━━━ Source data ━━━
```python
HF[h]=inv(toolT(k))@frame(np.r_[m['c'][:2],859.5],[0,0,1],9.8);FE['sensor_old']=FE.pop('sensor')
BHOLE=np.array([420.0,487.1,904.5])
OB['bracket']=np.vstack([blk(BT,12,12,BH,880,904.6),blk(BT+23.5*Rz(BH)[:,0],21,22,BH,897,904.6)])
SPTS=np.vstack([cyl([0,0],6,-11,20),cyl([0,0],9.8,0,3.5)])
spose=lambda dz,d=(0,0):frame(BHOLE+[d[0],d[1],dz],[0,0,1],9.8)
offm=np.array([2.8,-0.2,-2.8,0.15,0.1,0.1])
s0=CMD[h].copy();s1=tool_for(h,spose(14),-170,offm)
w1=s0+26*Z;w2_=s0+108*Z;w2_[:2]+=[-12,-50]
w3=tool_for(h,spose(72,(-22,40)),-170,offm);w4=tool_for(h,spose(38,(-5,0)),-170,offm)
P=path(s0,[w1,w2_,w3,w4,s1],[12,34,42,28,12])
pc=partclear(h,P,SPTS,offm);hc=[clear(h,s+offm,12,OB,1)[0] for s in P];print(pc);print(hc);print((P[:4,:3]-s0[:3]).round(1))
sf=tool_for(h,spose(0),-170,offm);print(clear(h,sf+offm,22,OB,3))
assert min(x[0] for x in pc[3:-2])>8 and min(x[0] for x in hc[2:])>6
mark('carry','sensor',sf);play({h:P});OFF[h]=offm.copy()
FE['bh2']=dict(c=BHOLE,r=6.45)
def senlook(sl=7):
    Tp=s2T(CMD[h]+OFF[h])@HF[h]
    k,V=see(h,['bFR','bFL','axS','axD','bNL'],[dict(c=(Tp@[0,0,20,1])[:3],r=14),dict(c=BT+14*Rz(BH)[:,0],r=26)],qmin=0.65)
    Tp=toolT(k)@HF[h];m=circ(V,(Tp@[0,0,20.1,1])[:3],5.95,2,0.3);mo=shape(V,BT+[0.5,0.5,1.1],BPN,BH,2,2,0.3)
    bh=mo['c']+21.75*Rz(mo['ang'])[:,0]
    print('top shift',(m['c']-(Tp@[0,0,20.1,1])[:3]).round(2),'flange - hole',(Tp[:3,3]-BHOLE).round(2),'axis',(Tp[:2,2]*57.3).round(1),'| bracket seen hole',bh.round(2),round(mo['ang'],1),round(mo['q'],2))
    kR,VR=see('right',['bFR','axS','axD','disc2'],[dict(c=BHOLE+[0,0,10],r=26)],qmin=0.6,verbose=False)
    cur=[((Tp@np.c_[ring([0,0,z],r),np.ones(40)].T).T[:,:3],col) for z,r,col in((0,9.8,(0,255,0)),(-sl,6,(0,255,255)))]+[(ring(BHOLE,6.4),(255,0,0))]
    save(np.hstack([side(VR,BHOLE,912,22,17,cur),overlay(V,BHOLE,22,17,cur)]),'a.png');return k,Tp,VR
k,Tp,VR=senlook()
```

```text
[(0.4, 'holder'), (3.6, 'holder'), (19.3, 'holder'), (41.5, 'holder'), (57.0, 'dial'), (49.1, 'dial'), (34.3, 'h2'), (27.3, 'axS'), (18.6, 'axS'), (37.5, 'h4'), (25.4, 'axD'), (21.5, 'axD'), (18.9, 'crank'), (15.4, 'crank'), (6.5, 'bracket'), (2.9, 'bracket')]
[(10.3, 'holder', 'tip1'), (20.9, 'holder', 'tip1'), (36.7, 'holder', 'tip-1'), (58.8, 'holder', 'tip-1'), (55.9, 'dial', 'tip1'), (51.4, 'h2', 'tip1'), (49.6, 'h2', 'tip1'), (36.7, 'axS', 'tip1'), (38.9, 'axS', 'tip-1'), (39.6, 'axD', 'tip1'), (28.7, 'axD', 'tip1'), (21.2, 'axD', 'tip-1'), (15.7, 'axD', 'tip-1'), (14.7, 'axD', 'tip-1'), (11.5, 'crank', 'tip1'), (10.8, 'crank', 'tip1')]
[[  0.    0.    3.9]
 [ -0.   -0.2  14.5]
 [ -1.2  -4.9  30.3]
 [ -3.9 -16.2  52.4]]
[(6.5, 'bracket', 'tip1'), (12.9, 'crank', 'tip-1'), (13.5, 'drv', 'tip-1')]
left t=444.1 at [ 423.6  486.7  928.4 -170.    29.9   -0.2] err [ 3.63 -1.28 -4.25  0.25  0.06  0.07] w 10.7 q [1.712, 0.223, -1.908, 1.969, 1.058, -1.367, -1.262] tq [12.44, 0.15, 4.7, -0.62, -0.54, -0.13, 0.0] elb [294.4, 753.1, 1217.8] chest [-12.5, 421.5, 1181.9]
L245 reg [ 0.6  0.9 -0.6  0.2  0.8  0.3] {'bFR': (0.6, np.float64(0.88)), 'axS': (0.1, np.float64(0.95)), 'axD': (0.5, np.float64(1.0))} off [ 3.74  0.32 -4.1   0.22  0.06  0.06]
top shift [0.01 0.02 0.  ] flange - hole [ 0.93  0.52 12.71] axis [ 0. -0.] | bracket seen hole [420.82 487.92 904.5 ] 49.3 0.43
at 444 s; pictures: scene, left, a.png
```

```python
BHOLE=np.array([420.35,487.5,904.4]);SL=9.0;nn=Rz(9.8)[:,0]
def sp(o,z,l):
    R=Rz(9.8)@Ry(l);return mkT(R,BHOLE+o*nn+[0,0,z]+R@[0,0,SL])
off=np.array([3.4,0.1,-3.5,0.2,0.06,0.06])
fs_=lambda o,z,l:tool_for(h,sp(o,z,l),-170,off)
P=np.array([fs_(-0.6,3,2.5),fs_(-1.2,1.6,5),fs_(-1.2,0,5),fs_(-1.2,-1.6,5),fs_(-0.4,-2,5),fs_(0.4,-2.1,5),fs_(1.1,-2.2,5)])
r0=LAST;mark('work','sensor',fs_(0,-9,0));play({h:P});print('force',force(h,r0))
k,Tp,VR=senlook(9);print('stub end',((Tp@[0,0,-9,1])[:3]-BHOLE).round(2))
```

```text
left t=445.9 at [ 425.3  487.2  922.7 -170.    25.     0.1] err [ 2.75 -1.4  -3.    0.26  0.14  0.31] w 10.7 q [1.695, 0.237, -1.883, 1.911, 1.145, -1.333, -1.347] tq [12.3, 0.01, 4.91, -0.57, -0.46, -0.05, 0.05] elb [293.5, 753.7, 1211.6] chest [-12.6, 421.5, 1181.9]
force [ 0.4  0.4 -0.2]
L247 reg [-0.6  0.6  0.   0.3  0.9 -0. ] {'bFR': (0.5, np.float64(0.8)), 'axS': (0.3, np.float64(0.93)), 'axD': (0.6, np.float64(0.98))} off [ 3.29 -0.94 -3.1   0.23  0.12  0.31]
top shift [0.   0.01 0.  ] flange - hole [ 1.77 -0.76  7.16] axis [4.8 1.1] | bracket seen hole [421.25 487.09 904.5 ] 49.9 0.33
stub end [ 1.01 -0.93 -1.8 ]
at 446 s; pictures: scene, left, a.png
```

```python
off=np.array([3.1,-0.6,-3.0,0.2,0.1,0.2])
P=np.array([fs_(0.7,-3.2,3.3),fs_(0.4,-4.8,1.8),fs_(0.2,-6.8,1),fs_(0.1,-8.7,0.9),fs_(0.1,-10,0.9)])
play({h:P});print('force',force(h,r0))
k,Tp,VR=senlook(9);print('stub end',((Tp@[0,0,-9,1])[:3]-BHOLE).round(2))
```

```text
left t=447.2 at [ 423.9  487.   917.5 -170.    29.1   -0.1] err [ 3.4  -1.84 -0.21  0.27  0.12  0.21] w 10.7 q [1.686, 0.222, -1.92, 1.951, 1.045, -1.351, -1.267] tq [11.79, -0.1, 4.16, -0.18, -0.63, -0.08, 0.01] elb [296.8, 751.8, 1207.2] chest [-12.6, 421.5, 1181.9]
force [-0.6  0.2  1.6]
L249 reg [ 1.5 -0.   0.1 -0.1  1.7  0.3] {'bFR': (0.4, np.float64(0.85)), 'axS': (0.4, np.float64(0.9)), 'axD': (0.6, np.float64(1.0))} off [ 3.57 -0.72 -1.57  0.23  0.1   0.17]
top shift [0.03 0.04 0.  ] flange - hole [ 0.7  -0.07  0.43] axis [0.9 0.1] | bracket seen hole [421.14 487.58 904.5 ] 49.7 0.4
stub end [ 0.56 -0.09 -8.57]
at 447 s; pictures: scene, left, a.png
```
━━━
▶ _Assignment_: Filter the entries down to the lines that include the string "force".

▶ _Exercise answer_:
r0=LAST;mark('work','sensor',fs_(0,-9,0));play({h:P});print('force',force(h,r0))
force [ 0.4  0.4 -0.2]
play({h:P});print('force',force(h,r0))
force [-0.6  0.2  1.6]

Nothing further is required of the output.